Farrington: And did you interact with Twitter or did you let it roll?

Pepper: Mostly we let it roll. As part of the risk strategy we had a prepared statement from Lloyd which was very similar to the forward in the programme and anybody who had any beef would be redirected to the statement.

Farrington: Did the venues take this performance as an opportunity to have post show discussion and debate?

Pepper: Lloyd prefers preshow talks because he doesn’t like people to tell him what they thought of the shows. Quite often there is a quick Q&A before. In UK, we had one in Brighton [organised by Index] and one at the National. We had fantastic ones in Norway after the Breivik killings. In Norway they weren’t sure it was relevant and then the killings happened and then I got the call to say now we need to talk about it.
But having pre-show talks is certainly how we decided to deal with it. There is a conflict with having a white middle-aged atheist put on a show about Islam. But the majority of voices in the show were Muslim voices of all shades of opinion. It wasn’t fiction. It was based on his research and based on people’s stories – writers, intellectuals, journalists, politicians and who had a personal story to tell

Farrington: How did you prepare work with the board regarding potential controversies?

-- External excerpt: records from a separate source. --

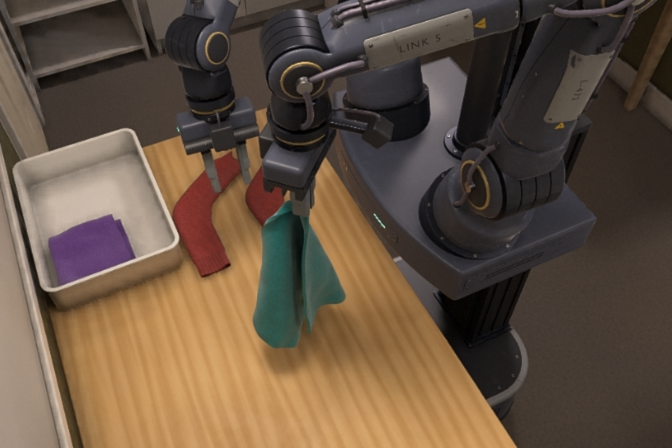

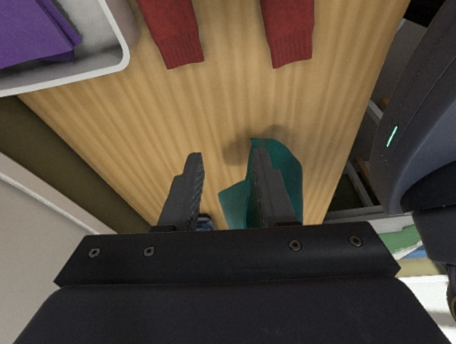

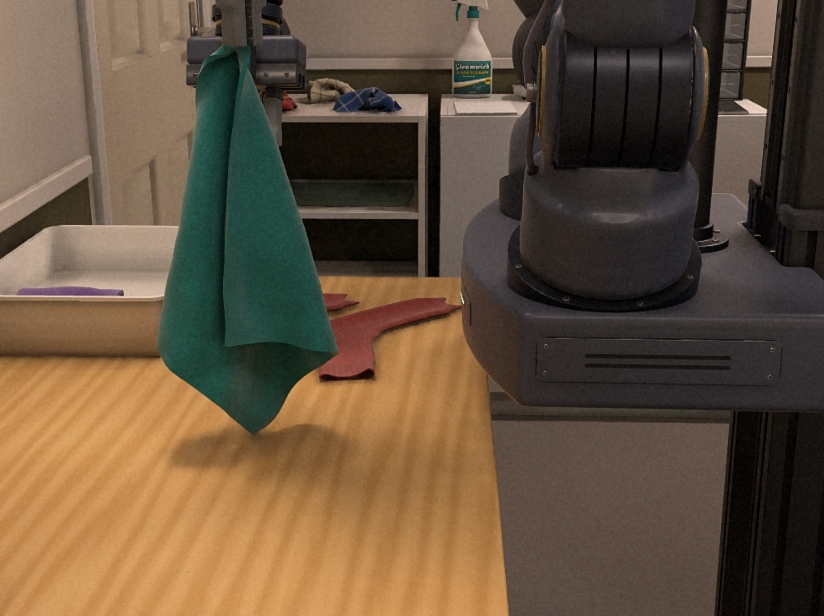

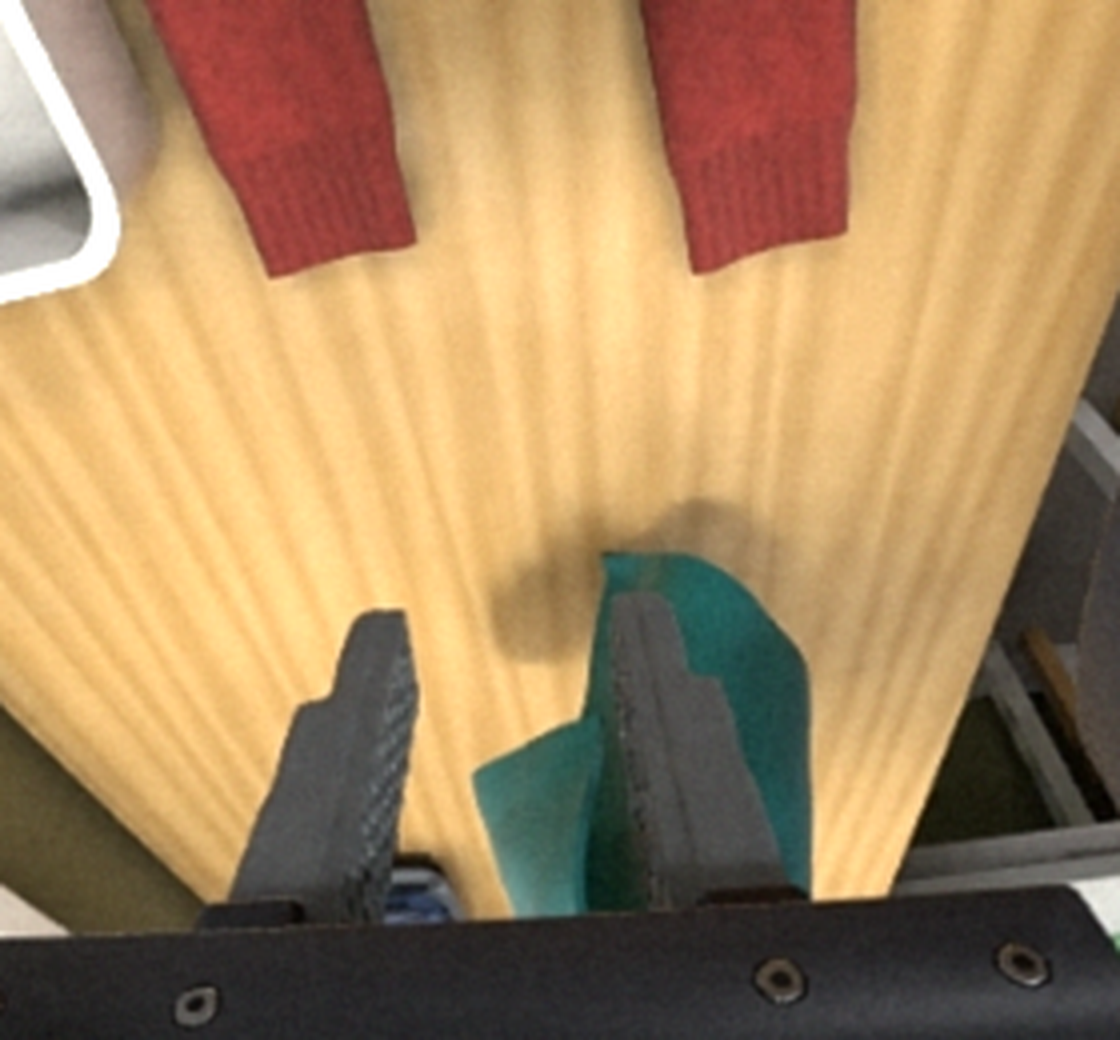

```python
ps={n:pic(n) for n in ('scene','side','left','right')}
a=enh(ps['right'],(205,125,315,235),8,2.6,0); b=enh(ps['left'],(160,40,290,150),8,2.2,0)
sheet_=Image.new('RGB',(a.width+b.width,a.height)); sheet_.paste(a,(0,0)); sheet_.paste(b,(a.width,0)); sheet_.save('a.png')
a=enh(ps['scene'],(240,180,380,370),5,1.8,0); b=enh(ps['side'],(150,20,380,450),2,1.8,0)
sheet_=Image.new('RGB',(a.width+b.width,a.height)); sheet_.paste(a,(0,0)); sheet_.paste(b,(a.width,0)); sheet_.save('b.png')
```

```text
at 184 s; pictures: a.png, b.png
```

Pepper: Really the work with the board started with the previous show To Be Straight With You that already dealt with homosexuality and religion and culture; how different communities and religious groups make the life of gay people quite unbearable, internationally and in this country. And even then, we started to say, ‘can we say this? are we allowed to criticise these people like this?’ and out of that grew the ‘yes, I do want to talk about this’ because if we don’t a chill develops. Can We Talk About This? was a history about people who had spoken out about aspects of Islam that they were uncomfortable with or against and what happened to them.

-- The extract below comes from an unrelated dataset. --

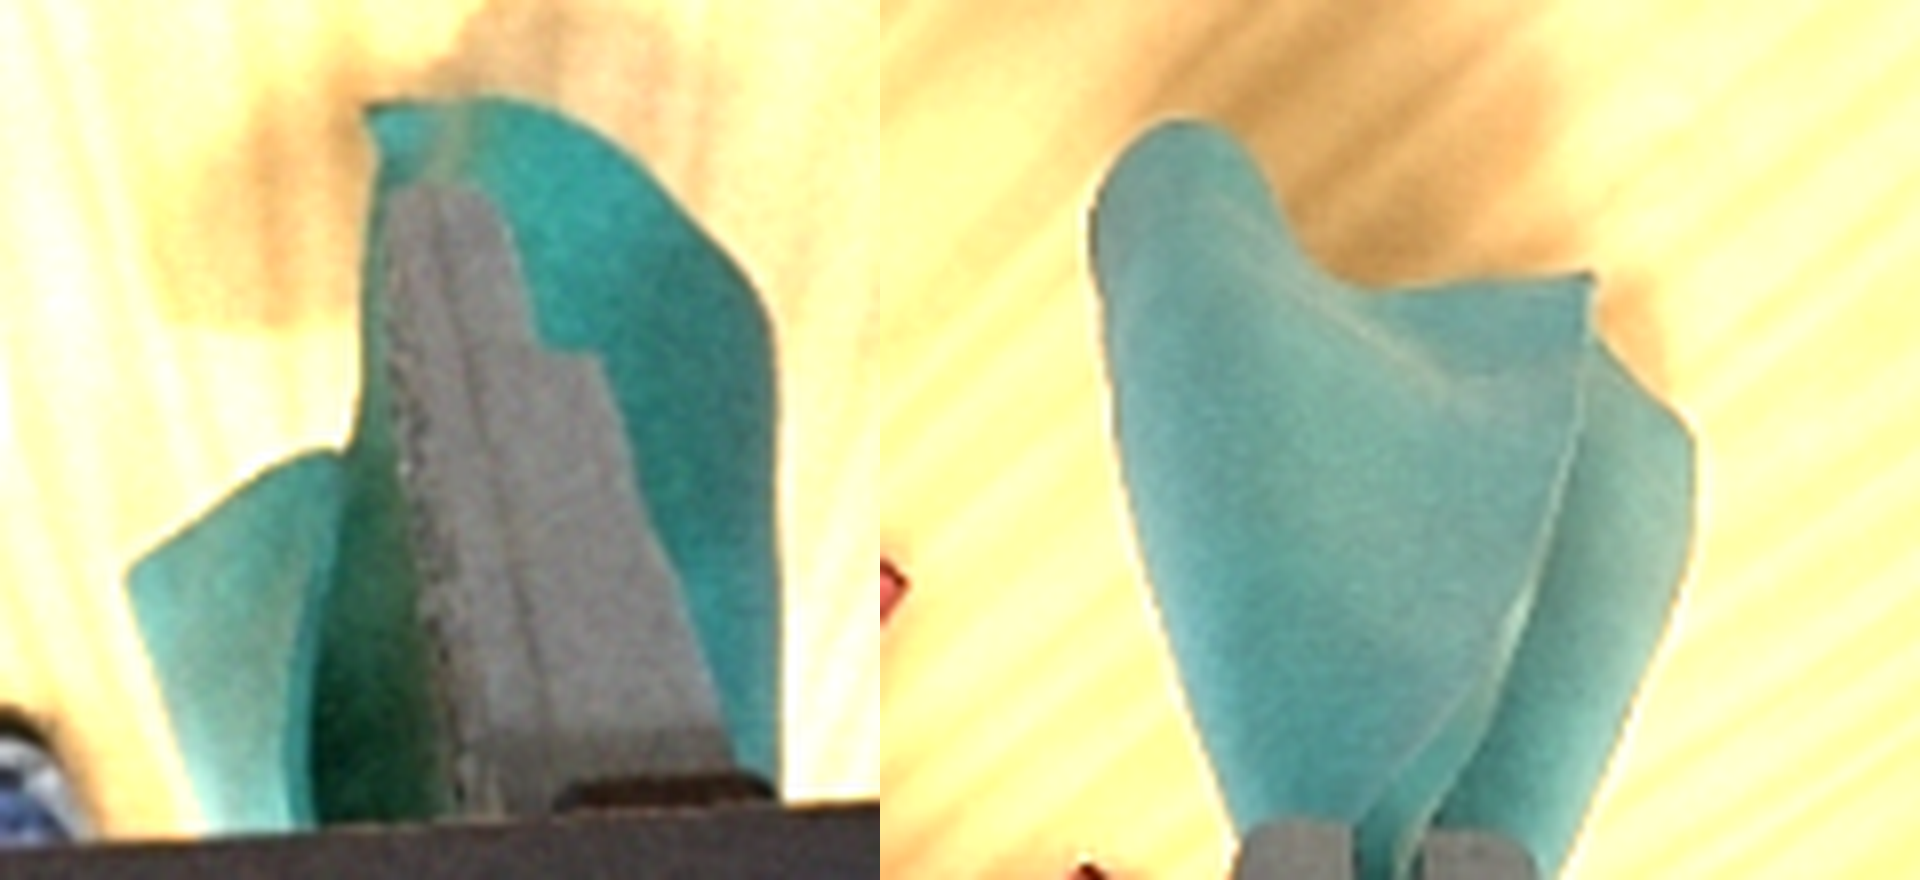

Farrington: What kind of board do you need if you are going to be an organisation that explores taboos like this?

Pepper: We have got a fantastic board; it is incredibly responsible and so is Lloyd. There is a very strong element of trust in Lloyd’s work. They wouldn’t be on the board if they didn’t support him. But, as employers, they are aware of their responsibilities to everyone who works for us. As a company we have to be prepared in the eventuality that there is a PR or security disaster. What we were really trying to do was avoid that eventuality. We will never know. Maybe nothing bad would have happened. I think that Lloyd now wishes more people had seen it, that a film had been made, that it was more accessible to study by those who want to. He thinks that maybe we were a bit too careful. But as an organisation, as DV8, as an employer I think that we did the right thing by looking after people.

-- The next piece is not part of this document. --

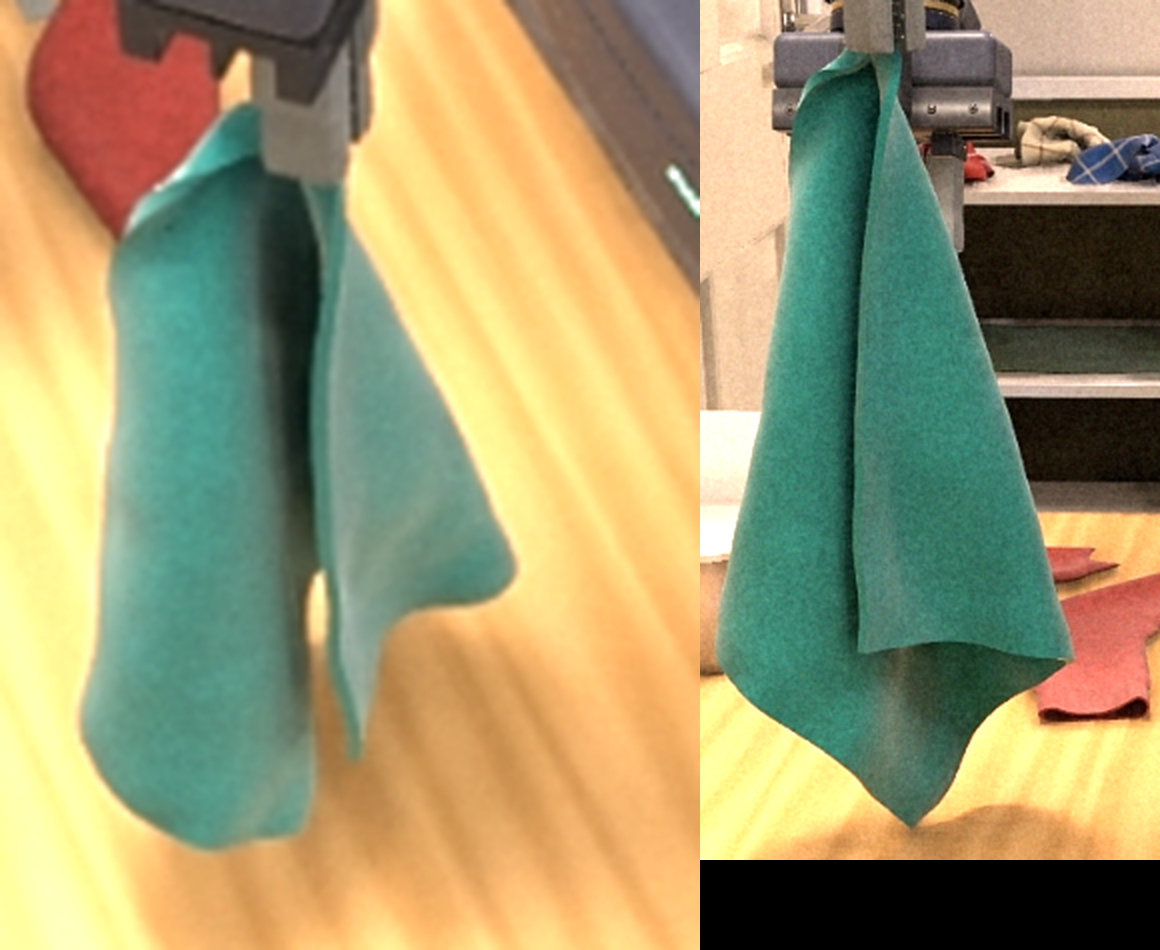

Farrington: What advice could you give to prepare the ground for doing work that you know will divide opinion and you know could provoke hostility?

Pepper:
E: If you can anticipate this you already have an advantage, but it’s not always possible to second-guess who might find what offensive. But if you know, I would suggest you ask yourself what buttons you are likely to push; you have to be confident why you are pushing them – usually in order to make an important point. It’s a good idea to articulate this reasoning very well in your head and on paper. Then you have got to be brave and get on with your project. Strong partners are invaluable, so try to get support. But in the end it is about standing up and being able to defend what you do.

Farrington: So you think you could have gone a bit further?

Pepper: I think if you prepare well you could go a bit further. I don’t think there is a law in this country that would stop you from being more offensive than we were. Every artist has to decide for themselves what they want to say and why they are saying it, and if they can justify it they can go for it.